= David W. Hertzog =

American particle physicist

David William Hertzog (born July 21, 1955) is an American particle physicist, known for his research in precision muon physics. He was elected a Member of the National Academy of Sciences in 2025.

==Biography==
Hertzog graduated in 1977 with a bachelor's degree in physics from Wittenberg University in Springfield, Ohio. He received his doctorate in 1983 from the College of William & Mary. As a postdoc, from 1983 to 1986 he was a research associate at Carnegie Mellon University. At the University of Illinois Urbana-Champaign he was from 1986 to 1992 an assistant professor, from 1992 to 1997 an associate professor, and from 1997 to 2010 a full professor. In 2010 he became a professor at the University of Washington, where he is Arthur B. McDonald Distinguished Professor of Physics and director of the Center for Experimental Nuclear Physics and Astrophysics (CENPA).
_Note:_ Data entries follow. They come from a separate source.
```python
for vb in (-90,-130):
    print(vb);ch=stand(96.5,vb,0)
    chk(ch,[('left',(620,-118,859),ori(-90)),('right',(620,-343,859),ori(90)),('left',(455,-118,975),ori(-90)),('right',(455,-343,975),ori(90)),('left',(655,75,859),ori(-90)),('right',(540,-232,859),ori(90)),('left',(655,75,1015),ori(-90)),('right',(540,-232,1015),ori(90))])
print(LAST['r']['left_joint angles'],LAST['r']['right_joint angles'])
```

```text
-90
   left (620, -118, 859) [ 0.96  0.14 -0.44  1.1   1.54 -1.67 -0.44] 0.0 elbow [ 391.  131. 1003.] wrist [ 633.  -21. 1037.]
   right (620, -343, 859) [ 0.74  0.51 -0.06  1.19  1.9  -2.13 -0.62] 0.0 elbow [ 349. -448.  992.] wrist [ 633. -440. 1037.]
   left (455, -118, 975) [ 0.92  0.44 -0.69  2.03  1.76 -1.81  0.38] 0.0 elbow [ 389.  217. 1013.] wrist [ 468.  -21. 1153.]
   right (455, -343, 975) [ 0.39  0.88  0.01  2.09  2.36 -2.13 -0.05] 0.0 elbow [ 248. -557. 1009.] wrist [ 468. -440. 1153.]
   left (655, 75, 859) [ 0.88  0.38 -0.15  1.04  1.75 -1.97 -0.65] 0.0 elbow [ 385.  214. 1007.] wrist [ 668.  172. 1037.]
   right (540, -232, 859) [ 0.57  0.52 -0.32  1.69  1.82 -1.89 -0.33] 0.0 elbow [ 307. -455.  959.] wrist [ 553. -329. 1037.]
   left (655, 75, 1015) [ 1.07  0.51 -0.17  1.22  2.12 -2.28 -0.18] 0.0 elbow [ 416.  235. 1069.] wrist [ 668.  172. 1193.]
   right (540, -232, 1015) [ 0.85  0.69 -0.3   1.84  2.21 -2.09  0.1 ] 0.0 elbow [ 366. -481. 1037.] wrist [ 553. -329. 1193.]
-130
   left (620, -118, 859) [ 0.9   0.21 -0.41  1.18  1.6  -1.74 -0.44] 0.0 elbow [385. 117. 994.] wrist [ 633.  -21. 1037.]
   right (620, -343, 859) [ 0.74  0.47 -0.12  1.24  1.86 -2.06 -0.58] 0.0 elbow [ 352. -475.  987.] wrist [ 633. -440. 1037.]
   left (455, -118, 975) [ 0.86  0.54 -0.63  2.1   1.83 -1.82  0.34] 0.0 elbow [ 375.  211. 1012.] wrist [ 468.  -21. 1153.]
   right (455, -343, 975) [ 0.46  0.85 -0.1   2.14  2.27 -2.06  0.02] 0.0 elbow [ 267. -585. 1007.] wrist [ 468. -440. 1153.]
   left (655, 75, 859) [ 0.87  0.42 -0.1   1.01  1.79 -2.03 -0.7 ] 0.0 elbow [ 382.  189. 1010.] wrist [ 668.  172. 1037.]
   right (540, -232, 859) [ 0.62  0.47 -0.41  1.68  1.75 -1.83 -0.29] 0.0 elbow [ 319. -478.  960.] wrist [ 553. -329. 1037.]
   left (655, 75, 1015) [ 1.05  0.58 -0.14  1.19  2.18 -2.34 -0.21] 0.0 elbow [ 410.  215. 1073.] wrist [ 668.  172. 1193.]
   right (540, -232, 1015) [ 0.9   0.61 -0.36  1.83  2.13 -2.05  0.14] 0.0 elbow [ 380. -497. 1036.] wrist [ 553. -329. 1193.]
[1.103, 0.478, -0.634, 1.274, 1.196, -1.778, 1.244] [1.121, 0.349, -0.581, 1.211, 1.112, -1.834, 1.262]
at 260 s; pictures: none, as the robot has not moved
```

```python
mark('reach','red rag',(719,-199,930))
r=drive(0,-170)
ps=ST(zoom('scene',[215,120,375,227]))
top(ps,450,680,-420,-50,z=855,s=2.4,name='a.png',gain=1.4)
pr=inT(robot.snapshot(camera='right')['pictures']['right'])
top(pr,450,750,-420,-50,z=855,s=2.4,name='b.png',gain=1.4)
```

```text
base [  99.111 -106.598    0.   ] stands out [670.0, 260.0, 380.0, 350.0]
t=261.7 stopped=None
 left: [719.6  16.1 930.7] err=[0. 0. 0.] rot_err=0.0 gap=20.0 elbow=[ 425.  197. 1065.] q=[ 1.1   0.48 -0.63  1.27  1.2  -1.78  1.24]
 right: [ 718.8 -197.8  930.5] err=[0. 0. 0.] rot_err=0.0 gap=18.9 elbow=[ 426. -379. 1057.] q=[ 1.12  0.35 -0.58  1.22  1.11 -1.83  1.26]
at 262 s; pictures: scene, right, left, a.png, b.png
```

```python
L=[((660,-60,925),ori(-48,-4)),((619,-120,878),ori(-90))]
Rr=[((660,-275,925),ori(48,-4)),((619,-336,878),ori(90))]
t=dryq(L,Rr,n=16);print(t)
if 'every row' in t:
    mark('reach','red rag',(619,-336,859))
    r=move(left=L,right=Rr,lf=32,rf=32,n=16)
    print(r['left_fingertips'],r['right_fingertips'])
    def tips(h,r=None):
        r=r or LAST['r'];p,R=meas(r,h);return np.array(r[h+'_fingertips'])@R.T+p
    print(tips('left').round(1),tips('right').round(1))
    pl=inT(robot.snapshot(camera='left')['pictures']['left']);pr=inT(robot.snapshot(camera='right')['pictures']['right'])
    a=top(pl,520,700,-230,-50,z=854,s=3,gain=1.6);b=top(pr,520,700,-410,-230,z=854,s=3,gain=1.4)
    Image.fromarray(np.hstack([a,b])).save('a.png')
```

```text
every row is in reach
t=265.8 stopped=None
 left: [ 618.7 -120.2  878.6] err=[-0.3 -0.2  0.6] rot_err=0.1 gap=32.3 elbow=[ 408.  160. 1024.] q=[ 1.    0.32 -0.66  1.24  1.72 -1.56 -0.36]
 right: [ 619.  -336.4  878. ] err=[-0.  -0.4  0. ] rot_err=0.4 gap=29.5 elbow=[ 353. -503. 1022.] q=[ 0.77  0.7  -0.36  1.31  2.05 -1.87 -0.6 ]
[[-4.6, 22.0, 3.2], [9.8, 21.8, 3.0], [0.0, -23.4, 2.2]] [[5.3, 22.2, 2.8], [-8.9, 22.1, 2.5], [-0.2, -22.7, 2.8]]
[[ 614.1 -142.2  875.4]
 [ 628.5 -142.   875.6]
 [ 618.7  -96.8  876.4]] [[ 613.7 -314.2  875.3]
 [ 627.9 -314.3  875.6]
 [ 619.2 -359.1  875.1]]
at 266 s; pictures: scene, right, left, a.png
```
Hertzog has gained an international reputation for precision measurements of the muon. At Brookhaven National Laboratory in the early 2000s he played an important role in measurements of the muon magnetic anomaly. At the Paul Scherrer Institute, he was a co-leader of the science team for the MuLan experiment that measured the muon lifetime to 1-ppm and determined the Fermi constant to 0.5-ppm. In 2021 he collaborated in the Fermilab Muon g-2 experiment that found a statistical discrepancy for the positive muon magnetic anomaly between the experimental value and the Standard Model prediction.

Hertzog developed Pb/SciFi (lead / scintillating fiber) calorimeters and other novel instrumentation including the suite of PbF_{2} calorimeters now used in high-precision measurements of the muon g-factor.

He was elected in 2000 a Fellow der American Physical Society and was awarded in 2004 a Guggenheim Fellowship. In 2022 he received the Tom W. Bonner Prize in Nuclear Physics for "advancing the frontiers of understanding nature's fundamental symmetries via unprecedented precision studies of the muon, including its lifetime, its anomalous magnetic moment, and its measurement by the pseudoscalar coupling constant."

In 1980 he married Nancy Beitman. At the University of Washington she is a Professor of Learning Sciences and Human Development.